By Miles Reucroft, Thomas Murray
Originally published on TABB Forum

With mandatory clearing approaching, a global collateral shortfall ranging anywhere from $500 billion to as much as $8 trillion is widely anticipated. And since CCPs are competitive entities, there is a fear that they will lower their collateral standards in order to facilitate client clearing and win new business. But we will not know how great the collateral shortfall is, or how far the race to the bottom has been run, until clearing participants start to default.

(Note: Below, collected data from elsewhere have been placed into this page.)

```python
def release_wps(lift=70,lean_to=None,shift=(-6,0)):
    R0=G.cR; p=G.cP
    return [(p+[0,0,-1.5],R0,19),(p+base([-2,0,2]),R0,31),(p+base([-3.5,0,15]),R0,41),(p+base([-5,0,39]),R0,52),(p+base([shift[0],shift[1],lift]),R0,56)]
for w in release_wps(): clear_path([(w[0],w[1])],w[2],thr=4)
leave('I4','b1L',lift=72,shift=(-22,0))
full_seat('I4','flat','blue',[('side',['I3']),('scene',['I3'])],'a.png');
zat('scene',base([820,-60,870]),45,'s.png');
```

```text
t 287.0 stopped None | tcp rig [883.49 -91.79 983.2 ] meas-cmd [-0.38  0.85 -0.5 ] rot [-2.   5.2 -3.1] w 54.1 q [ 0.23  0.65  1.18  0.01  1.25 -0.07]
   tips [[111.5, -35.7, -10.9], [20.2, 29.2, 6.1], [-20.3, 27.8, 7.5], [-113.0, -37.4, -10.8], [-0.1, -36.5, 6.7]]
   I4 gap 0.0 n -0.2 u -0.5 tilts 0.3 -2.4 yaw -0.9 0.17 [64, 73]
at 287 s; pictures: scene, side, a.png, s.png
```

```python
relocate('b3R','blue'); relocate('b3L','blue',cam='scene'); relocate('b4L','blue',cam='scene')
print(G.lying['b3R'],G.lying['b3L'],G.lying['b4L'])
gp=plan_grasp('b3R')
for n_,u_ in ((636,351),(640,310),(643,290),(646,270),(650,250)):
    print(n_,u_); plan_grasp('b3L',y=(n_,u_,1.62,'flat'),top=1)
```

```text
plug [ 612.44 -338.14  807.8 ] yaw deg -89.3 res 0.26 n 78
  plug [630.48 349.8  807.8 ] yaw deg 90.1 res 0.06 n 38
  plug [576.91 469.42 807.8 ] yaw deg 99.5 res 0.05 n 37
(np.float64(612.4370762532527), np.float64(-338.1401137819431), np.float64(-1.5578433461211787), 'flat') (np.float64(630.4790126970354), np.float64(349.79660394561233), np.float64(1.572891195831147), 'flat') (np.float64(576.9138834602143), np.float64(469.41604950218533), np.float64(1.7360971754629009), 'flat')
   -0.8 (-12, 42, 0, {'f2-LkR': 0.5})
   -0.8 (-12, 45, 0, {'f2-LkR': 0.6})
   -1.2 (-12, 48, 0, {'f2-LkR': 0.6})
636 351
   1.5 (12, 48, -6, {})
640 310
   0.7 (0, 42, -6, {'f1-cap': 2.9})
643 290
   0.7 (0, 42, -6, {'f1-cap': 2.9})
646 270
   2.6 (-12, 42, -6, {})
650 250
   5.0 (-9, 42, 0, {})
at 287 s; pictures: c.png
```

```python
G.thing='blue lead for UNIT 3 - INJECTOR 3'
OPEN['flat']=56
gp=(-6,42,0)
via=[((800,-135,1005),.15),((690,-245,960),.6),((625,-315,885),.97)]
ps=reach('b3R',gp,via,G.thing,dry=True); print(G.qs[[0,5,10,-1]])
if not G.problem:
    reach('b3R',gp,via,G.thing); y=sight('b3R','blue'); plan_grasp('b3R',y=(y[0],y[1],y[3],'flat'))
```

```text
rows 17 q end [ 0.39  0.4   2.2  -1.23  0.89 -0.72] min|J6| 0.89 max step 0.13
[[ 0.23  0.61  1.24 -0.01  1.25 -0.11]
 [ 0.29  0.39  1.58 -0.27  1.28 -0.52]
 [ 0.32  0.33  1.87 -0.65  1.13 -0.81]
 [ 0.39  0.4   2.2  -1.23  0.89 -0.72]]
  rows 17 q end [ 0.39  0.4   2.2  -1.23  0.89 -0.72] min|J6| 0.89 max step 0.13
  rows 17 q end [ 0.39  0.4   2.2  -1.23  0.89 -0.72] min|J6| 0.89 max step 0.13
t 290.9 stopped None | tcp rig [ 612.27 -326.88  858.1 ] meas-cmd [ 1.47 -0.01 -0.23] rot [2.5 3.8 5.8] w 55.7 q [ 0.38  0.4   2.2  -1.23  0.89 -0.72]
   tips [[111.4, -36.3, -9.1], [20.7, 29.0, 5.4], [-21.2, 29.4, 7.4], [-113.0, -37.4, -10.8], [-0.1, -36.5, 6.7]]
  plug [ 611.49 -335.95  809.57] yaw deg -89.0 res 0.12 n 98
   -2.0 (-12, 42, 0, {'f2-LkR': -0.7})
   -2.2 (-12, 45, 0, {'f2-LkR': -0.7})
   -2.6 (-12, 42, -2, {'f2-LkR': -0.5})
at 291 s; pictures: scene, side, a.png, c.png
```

A race to the bottom in collateral terminology refers to the potential for a downward spiral to occur in the acceptable quality of collateral to be posted at central counterparty clearinghouses (CCPs). Individual eligibility criteria at each CCP, which are operating as competitive, for-profit entities, added to an anticipated collateral shortfall in the market is resulting in very real fears of a race to the bottom taking place.

How bad any race to the bottom becomes, if it even becomes a reality at all, depends on how big the collateral shortfall is. While the exact number is an unknown, with estimates widely ranging from around $500 billion to $8 trillion, there is, by and large, a consensus that there will be a collateral shortfall; that there exists insufficient quality collateral to satisfy the post-crises regulatory environment.

In the event of a collateral shortfall, how will market participants be able to margin their positions at CCPs? CCPs will be taking initial and variation margin to offset the risk of a potential default in a trade, acting as the do as a buyer to every seller and a seller to every buyer. If one party cannot make good on its position, the CCP will step in and complete the transaction, utilizing that clearing participant’s margin and default fund to do so.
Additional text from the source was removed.